Stem Cells Technology Research Center, Shiraz University of Medical Sciences, Shiraz, Iran; Central Research Laboratory, Shiraz University of Medical Sciences, Shiraz, Iran.
Department of Medicinal Chemistry, School of Pharmacy, Iran University of Medical Sciences, Tehran, Iran.
Bioorg Chem. 2022 Dec;129:106140. doi: 10.1016/j.bioorg.2022.106140. Epub 2022 Sep 11.
In the current study, twenty-five indole-carbohydrazide derivatives linked to different aryl substitutions were rationally designed and synthesized.

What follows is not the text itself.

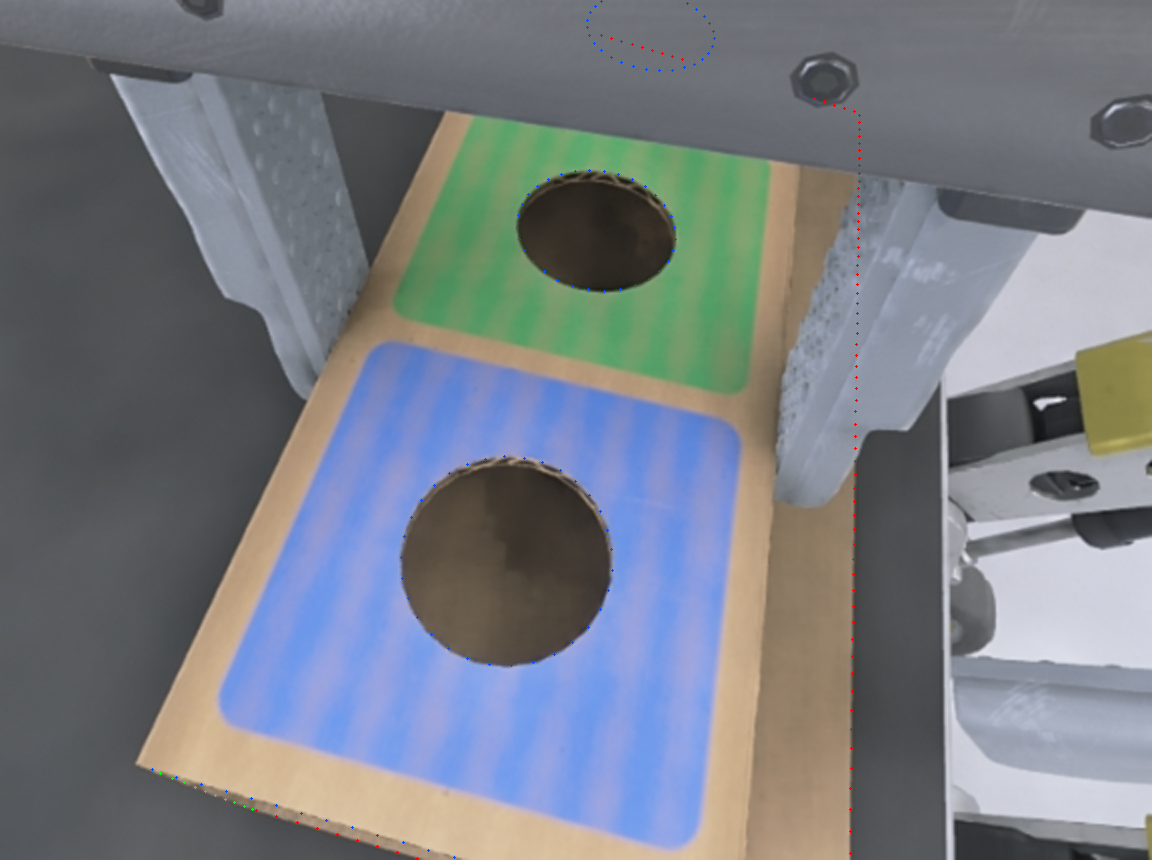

The structures of all derivatives were confirmed using different spectroscopic techniques including H NMR, C NMR, Mass spectrometry, and elemental analysis. The tyrosinase inhibitory activities of all synthetic compounds exhibited IC values in the range of 0.070 to > 100 μM. Structure-activity relationships showed that compounds 4f (R = 4-OH, IC = 0.070 μM), 8f (R = 4-OH, IC = 0.072 μM), and 19e (IC = 0.19 μM) with para-OH substituent at the R position was found to be the most active members of all three tested series. Kinetic studies exhibited that compounds 4f, 8f, and 19e are mixed-type inhibitors. Furthermore, toxicity and cell-based anti-melanogenesis assessments were performed on the most potent derivatives and it was shown that 4f, 8f, and 19e had no toxicity at 8 µM and reduced the percent of melanin content to 68.43, 72.61, 73.47 at 8 μM, respectively. In silico analyses of absorption, distribution, metabolism, and excretion (ADME) profile of synthesized compounds showed that these molecules followed drug-likeness rules and acceptable predictive ADMET features. Results of the docking study were almost in line with biological results with ChemPLP values of 53.56 to 79.33. Also, the docking study showed the critical interactions of potent inhibitors with the active site of the enzyme which affects the potency of the synthesized hybrids. Based on molecular dynamic simulations, compound 4f exhibited pronounced interaction with the critical residues of the tyrosinase active site so that the indole ring participated in H-bond interaction with Gly281 and 4-hydroxy benzylidene recorded another H-bond interaction with Asp289 plus hydrophobic interactions with Phe292. Hydrazide linker also exhibited three H-bond interactions with His263 and Gly281.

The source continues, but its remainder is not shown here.